Politicians like to talk about their support for infrastructure. They mean support for new roads, new buildings, and even new utilities. Basically, they’re supporting the physical structures and organizations that help us function as a society. If you want to get a crowd to applaud, it’s common to support “new infrastructure.” Crowds eat that up, because new construction often means new jobs. And who doesn’t like creating more jobs?
Infrastructure matters in other ways as well. It doesn’t have to be a gigantic new office building to be a part of the infrastructure. Think of your office. It has infrastructure as well. One part of that infrastructure is your company’s IT team. The company definitely needs IT to operate, right? IT also needs a few things to make sure they’re contributing as much as possible to the company. For instance, the DevOps movement in IT is a response to the need for a quicker, more efficient infrastructure. It gets a bit complicated, but think of tech infrastructure like a highway. If the highway is crowded all day and every day, it’s possible that new lanes need to be opened up, or maybe a new road needs to be constructed. Information that can’t be moved fast enough is the equivalent of a traffic jam. Traffic jams are frustrating. They cost time and money. When you’re stuck in one, you need to find a solution, even if it means taking the nearest exit and using the back roads.
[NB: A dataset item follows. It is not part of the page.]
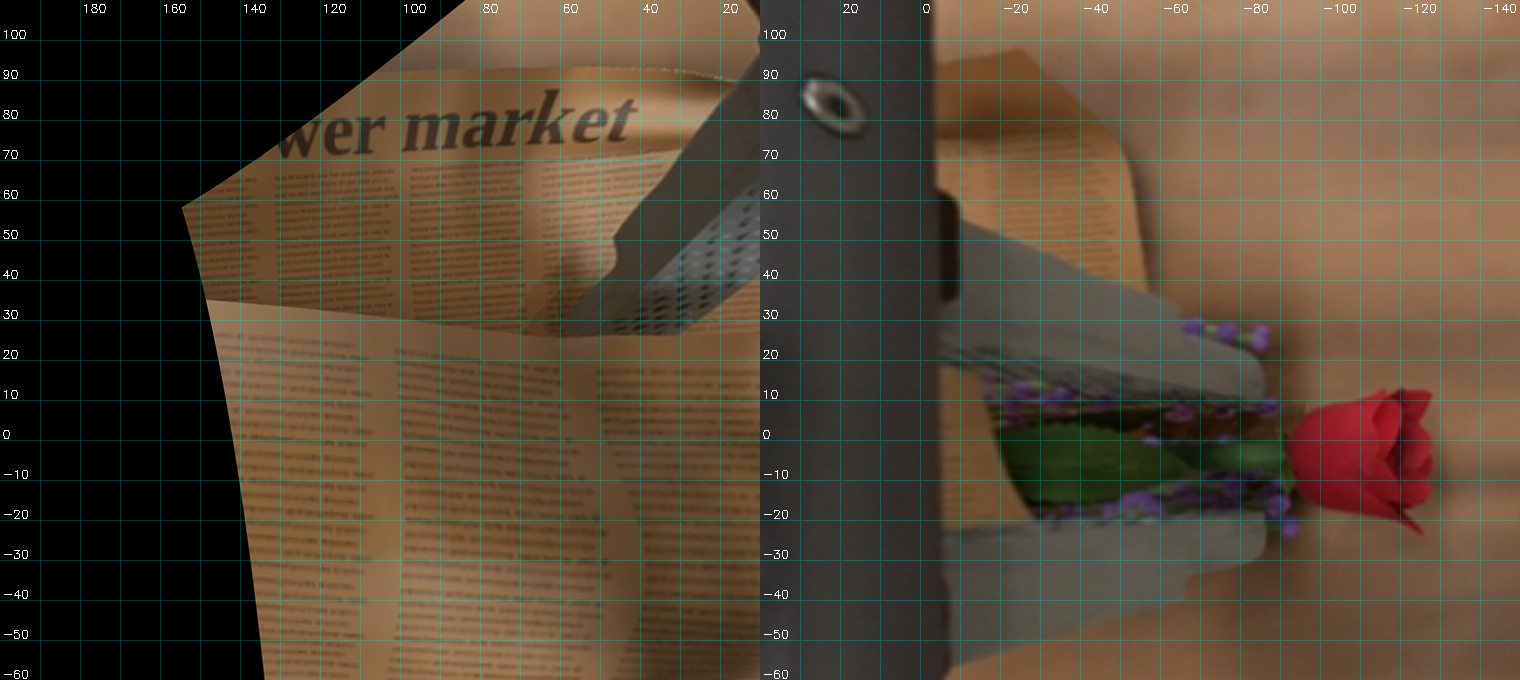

A company that can’t or won’t update its infrastructure is asking its employees to carry a big burden. They’re saying, “Yes, we’re not going to give you all the tools you need to succeed, but we still expect you to succeed anyway. It’s our fault, but we’re going to blame you if things go wrong. And things will probably go wrong.”
Think of the pipes in your home. If they’re operating like they’re supposed to, the water and sewage goes through smoothly. Your toilets flush correctly. The water runs strong when you turn on the shower. But if there’s a clog, you need to get that fixed. A refusal to do so means you’re weakening your infrastructure in the long-term for the sake of perceived short-term gains. That rarely works out as well as you think it well.
In short, a company without a solid infrastructure is selling both itself and its employees short. You need to show your employees that you care enough to give them a foundation to succeed. If not, it’s like you’re asking your employees to drive to work, but without using any roads.
An investment in infrastructure takes money, and a lot of companies don’t like to spend money, but this is one thing you really can’t cheap out on. Many big cities are struggling to adapt to growing populations, largely because their roads are old and they don’t have much in the way of public transit. In fact, the government in general has made a habit lately of talking plenty about infrastructure upgrades, but not doing anything when the rubber hits the (poorly maintained road). Don’t be like that. Invest where it counts. It’ll make for a much smoother ride.